Шула, молча наблюдавшая за ним, тоже улыбнулась, цепко сплетя пальцы вокруг кистей и прижав локтями отвороты шерстяного халата, чтобы он не распахивался на груди, несмотря на полотенце. Сэммлер видел в ванной пурпурно-коричневые соски, заплетенные узором выпуклых вен. А сейчас, после этой выходки, в уголках ее губ таилось простодушное удовольствие от победы. Ее жидкие вьющиеся волосы были туго стянуты, скрыты полотенцем, и только пейсы, как обычно, курчавились над ушами. Она улыбалась так, словно ей довелось отведать запретной волшебной похлебки, и приходилось примириться с тем, что так оно и было. Затылок у нее белый, крепкий. Биологическая сила. Пониже шеи начинался мощный спинной бугор. Спина зрелой женщины. Но руки и ноги не были пропорциональны телу. Единственное зачатое им дитя. Он никогда не сомневался, что ее поступки были продиктованы импульсами из далекого прошлого, наказами предков, хранящимися в подсознании. Он сознавал, что то же можно было сказать и о его поступках. Особенно в религиозных вопросах. Она была помешана на молитвах, но ведь и он, если сознаться честно, тоже молился, он тоже нередко обращался к Богу. Вот только что он спрашивал Бога, за что так любит эту глупую женщину с плотной, бесполезно чувственной, кремовой кожей, с накрашенным ртом и с дурацким тюрбаном из полотенца на голове.
— Шула, я понимаю, ты сделала это ради меня…
— Ты для меня важнее, чем этот человек, папа. И тебе это нужно.
— Но с этого дня не пользуйся мной как оправданием. Для своих штучек…
— Мы чуть не потеряли тебя в Израиле во время этой войны. Я так боялась, что ты не завершишь труд своей жизни…
— Глупости, Шула! Какой еще труд жизни? А быть убитым? Там? Да это лучший конец, который можно себе вообразить! Кроме того, там не было ни малейшей опасности. Смешно!
Шула встала.
— Я слышу, шины шуршат, — сказала она. — Кто-то подъехал.
Он ничего не слышал. У нее было чуткое ухо. Глупое животное, дитя природы, у нее был слух, как у лисы. Вот пожалуйста: вскочила и стоит, напряженно вслушиваясь, — полоумная королева, воплощенная тревога. И эти белые ноги. Ноги, не изувеченные модной обувью.
— Наверное, это Эмиль.
— Нет, это не Эмиль. Придется пойти одеться.
Она выбежала из комнаты.
Сэммлер спустился вниз, недоумевая, куда подевался Уоллес. В дверь звонят и звонят. Марго никогда не умела звонить, никогда не знала, когда следует оторвать палец от кнопки. Сквозь длинную узкую стеклянную панель он увидел ее: на ней была соломенная шляпа, рядом с ней стоял профессор Лал.
— Мы взяли машину напрокат, — сказала она. — Профессор больше не мог ждать. Мы поговорили по телефону с патером Роблесом. Он не видел Шулу несколько дней.
— Профессор Лал. Империал-колледж. Биофизика.
— Я — отец Шулы.
За этим последовали легкие поклоны, рукопожатия.

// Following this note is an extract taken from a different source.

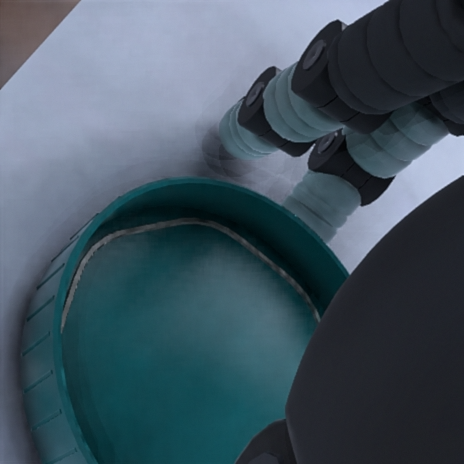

— Можно пройти в гостиную. Приготовить кофе? Шула здесь? — сказала Марго.
— Здесь.
— А моя рукопись? — сказал Лал. — «Будущее Луны»?

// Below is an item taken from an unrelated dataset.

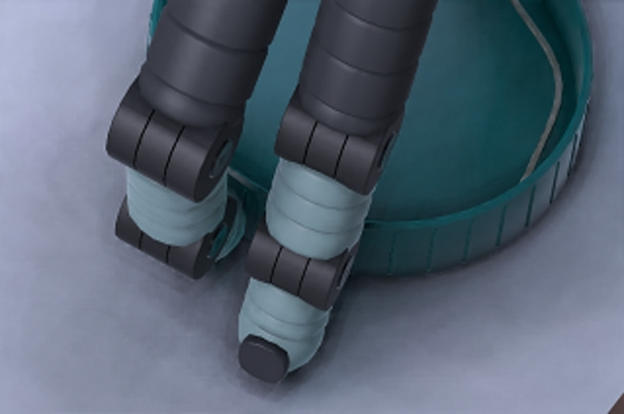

— В целости и сохранности, — сказал Сэммлер. — Она не здесь, но заперта в надежном месте. Ключи у меня. Профессор Лал, пожалуйста, примите мои извинения. Моя дочь поступила очень плохо. Причинила вам столько неприятностей.

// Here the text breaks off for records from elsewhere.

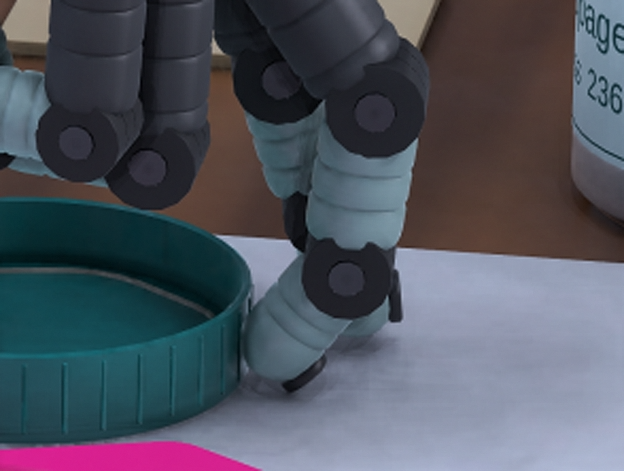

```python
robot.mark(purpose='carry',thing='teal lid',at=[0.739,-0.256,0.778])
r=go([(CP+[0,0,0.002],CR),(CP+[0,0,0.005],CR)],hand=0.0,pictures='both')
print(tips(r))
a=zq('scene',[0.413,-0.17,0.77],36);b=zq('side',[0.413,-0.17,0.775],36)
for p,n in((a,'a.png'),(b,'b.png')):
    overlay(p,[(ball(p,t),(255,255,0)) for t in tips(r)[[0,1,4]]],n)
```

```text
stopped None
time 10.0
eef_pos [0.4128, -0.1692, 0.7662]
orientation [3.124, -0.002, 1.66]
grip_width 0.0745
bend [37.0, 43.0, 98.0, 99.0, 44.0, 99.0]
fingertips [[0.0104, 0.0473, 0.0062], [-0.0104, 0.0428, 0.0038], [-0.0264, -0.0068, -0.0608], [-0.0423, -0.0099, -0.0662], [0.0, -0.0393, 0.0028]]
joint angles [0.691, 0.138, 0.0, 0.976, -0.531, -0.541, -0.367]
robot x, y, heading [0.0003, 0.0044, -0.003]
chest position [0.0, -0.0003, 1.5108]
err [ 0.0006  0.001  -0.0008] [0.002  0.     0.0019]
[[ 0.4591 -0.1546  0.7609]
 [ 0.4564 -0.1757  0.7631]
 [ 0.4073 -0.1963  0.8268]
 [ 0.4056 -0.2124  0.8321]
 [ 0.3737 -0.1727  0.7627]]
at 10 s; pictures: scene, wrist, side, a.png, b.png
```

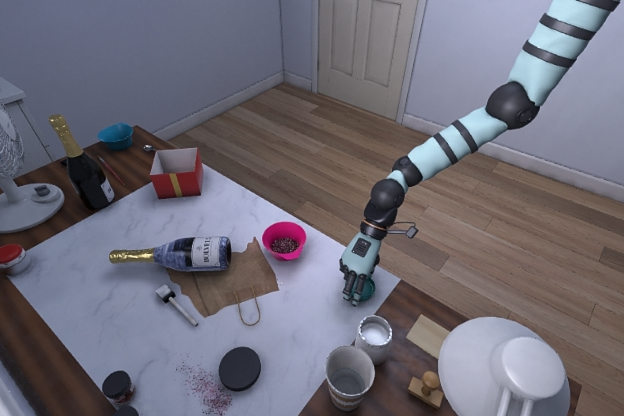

В неярком свете прихожей Сэммлер разглядывал встревоженное и огорченное лицо доктора Лала — коричневые щеки, черные волосы, аккуратно разделенные элегантным пробором, огромная веерообразная борода. Как не адекватны слова — как необходимы несколько одновременно употребляемых языков, обращенных к различным участкам мозга в одно и то же время, особенно к участкам, не вступающим в заурядное общение и яростно функционирующим вне связи с остальными. Вместо того чтобы выкуривать десятки сигарет, при этом потягивая виски, при этом вступая в сексуальные отношения с тремя-четырьмя присутствующими, при этом слушая всплески джазовой музыки, при этом получая научную информацию, — и так до полного насыщения… вот как беспредельны сегодняшние требования.